@mam в Почитать

Любовь и зеленые белки

Любовь и зеленые белки
Деревенька как деревенька. Много таких. Вот только загорают на берегу пруда некоторые не по-деревенски совсем. Гошка с Генкой. Расстелили верблюжье одеяло старое, загорают и на тонконогих девчонок смотрят, а Светка с Ольгой им на мостике отсвечивают. Это Гошка им втер, что стоя у воды загорать лучше получается, вот они и стоят. А Гошка с Генкой смотрят, когда девчонки на мостике стоят, на них смотреть удобнее, а Гошка в Светку уже четыре года влюблен летом.
Он бы и зимой влюблен был, но зимой они не видятся, а учатся в разных городах. Этой зимой будут в седьмых классах учиться. Генке Ольга нравится. Ишь, как красиво стоит, думает Генка, как будто нырять собирается «рыбкой». Сейчас прыгнет.
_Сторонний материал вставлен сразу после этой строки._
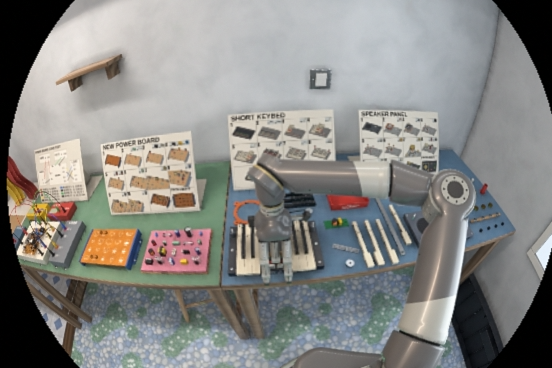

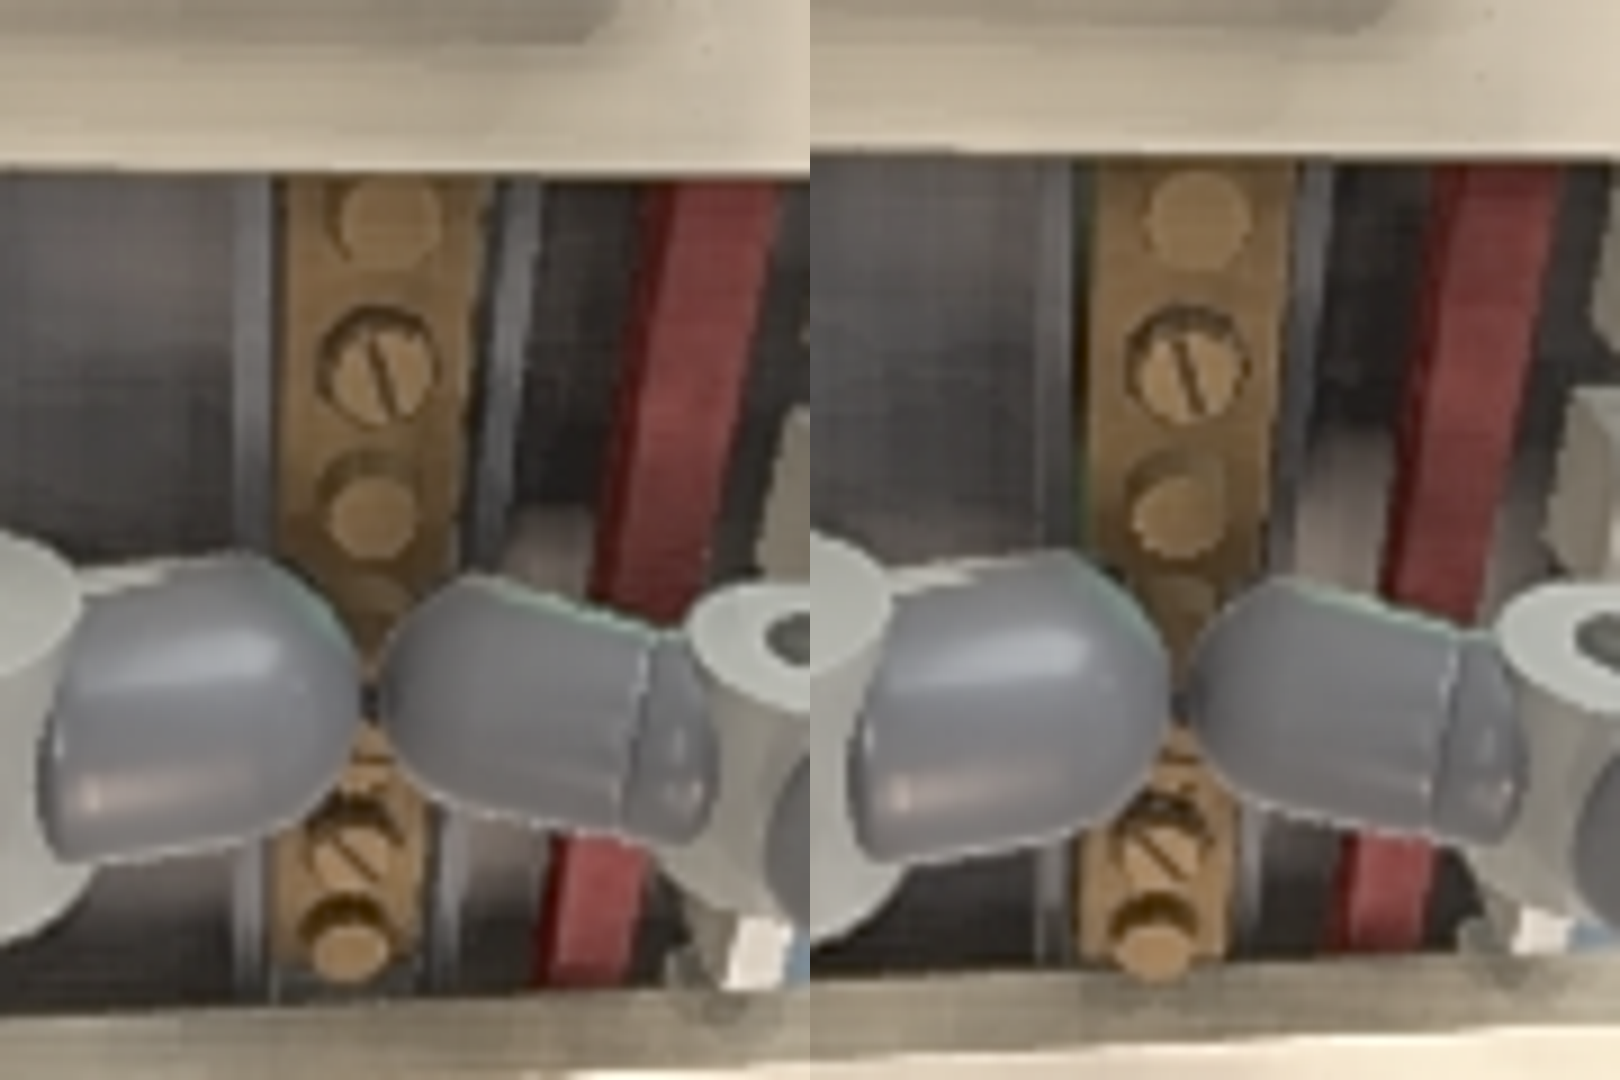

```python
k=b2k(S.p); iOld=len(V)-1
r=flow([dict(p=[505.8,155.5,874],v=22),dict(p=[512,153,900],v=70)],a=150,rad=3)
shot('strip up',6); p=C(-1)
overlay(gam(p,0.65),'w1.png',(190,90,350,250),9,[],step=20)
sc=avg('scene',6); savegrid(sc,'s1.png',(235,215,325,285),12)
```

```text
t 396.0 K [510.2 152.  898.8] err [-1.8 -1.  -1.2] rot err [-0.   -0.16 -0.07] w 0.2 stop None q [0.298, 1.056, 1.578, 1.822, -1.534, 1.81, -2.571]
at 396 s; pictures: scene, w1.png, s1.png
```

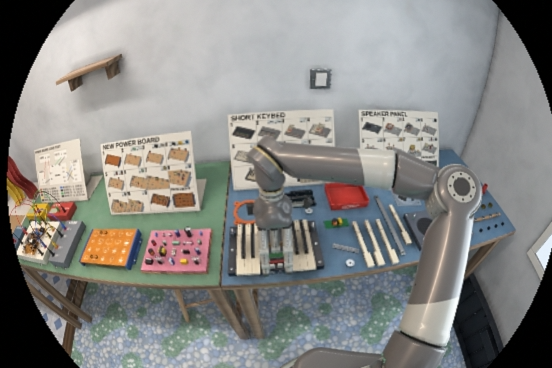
— Не, Ген, не прыгнет, — встревает Гошка в Генкины мысли, — она плавать не умеет.
— А твоя Светка, — обижается Генка, — а твоя Светка тоже только по-собачьи плавает.
— Нет, ты лучше скажи, зачем девки лифчики носят? – Генка уже не обижается, а философствует в меру сил, — Ольга четыре года назад без всякого лифчика купалась. Сейчас-то он ей зачем?
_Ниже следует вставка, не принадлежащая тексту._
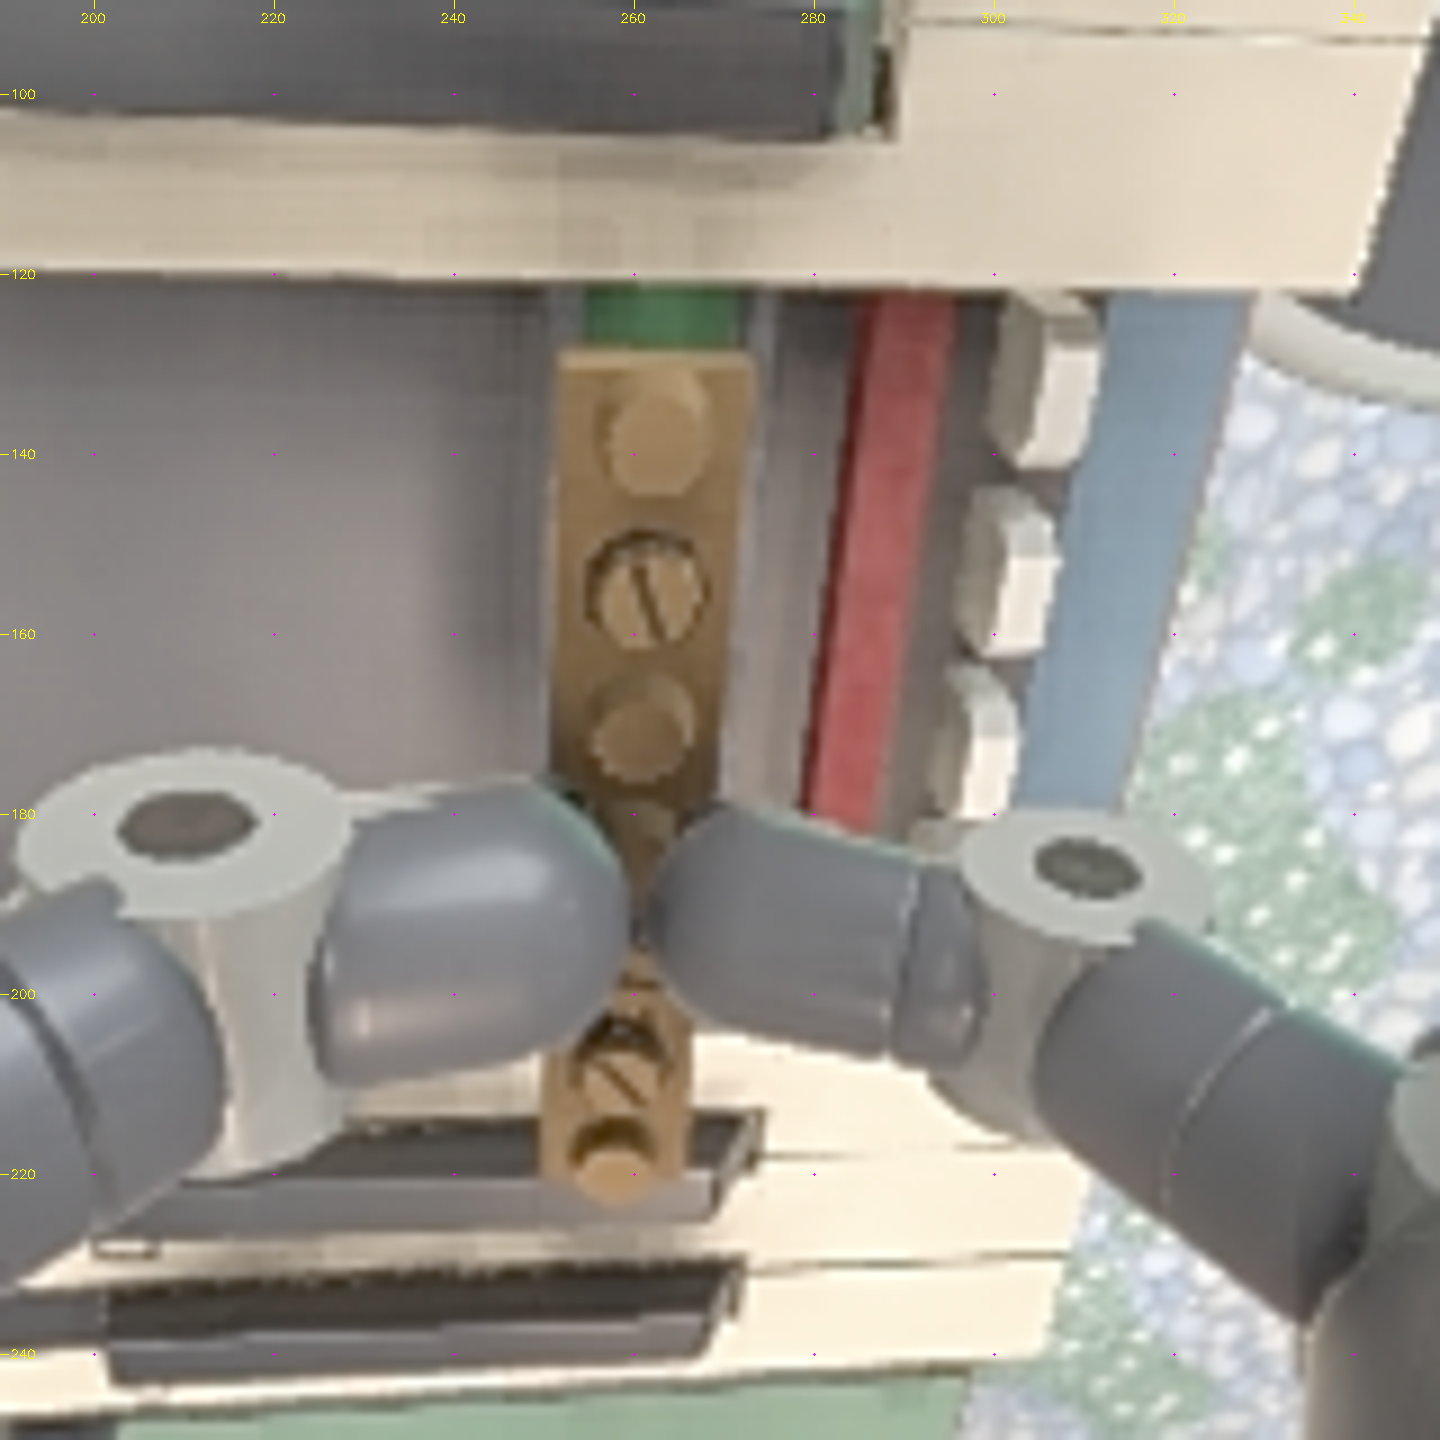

— Ген, а ты ее и спроси, — Гошка устраивается поудобней, — вдруг расскажет?
— Дааа, спроси, — возмущенно протянул Генка, — сам спрашивай. Она хоть и в лифчике, а дерется как без него.
— Чего делаете, мужики? – к пруду подошел зоотехник Федька – двадцатитрехлетний парень, почитаемый Генкой и Гошкой уж если не стариком, так вполне солидным и немного глуповатым человеком, — я тут у Куркуля ружье сторговал немецкое, айда на ферму испытывать. — Врешь, Федька, — не поверил Генка, — нипочем Куркуль ружье не продаст, оно ему от отца досталось, а тому помещик за хорошую службу подарил.
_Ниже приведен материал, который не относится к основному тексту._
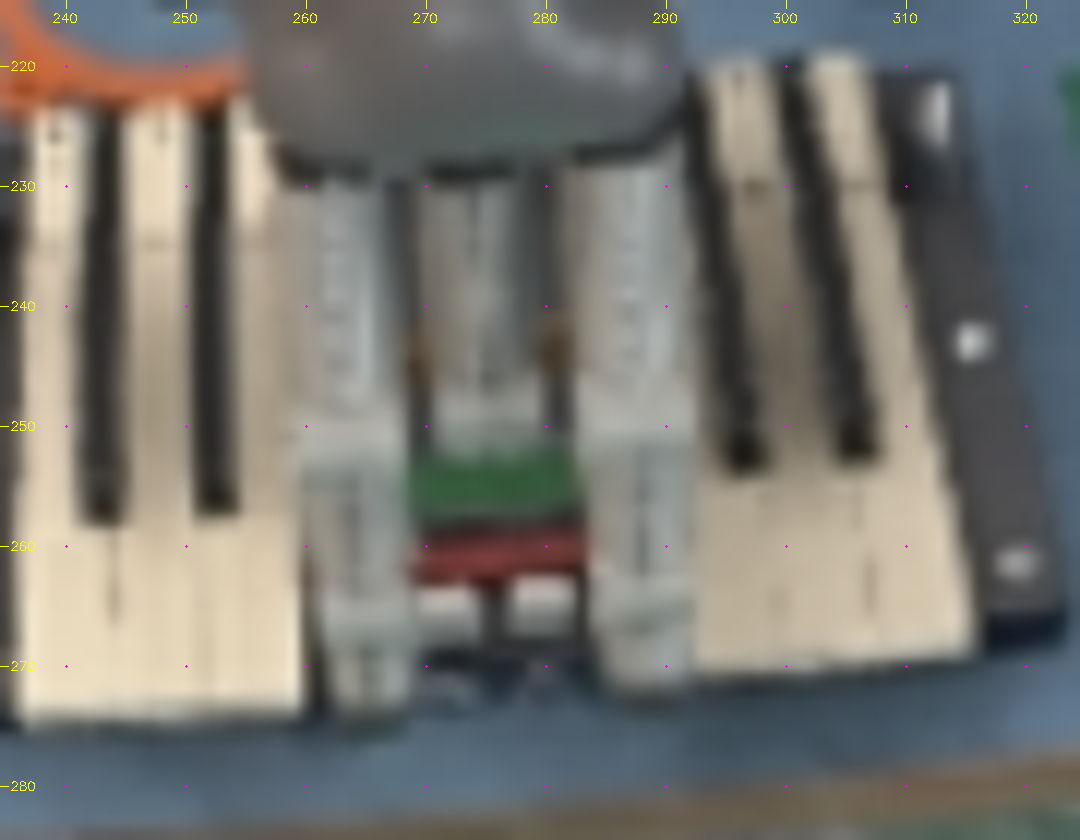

— А я слышал, что Куркуль ружье в том разбитом немецком самолете нашел, что в войну золото вез. Ружье взял, а золото перепрятал, — возразил Гошка, — но тебе, Федька, он его все равно не продаст. Жадный потому что. А у тебя столько денег нет.
— Продаст, не продаст, здоровы вы рассуждать, как я погляжу, — надулся Федька, — я ведь и один ружье отстрелять могу. А вы сидите тут, на девок пяльтесь. Последний раз спрашиваю: идете, нет?
— Идем, идем, — Генка свистнул, а Гошка махнул рукой обернувшимся девчонкам: ждите, мол, у нас тут мужские дела, скоро придем.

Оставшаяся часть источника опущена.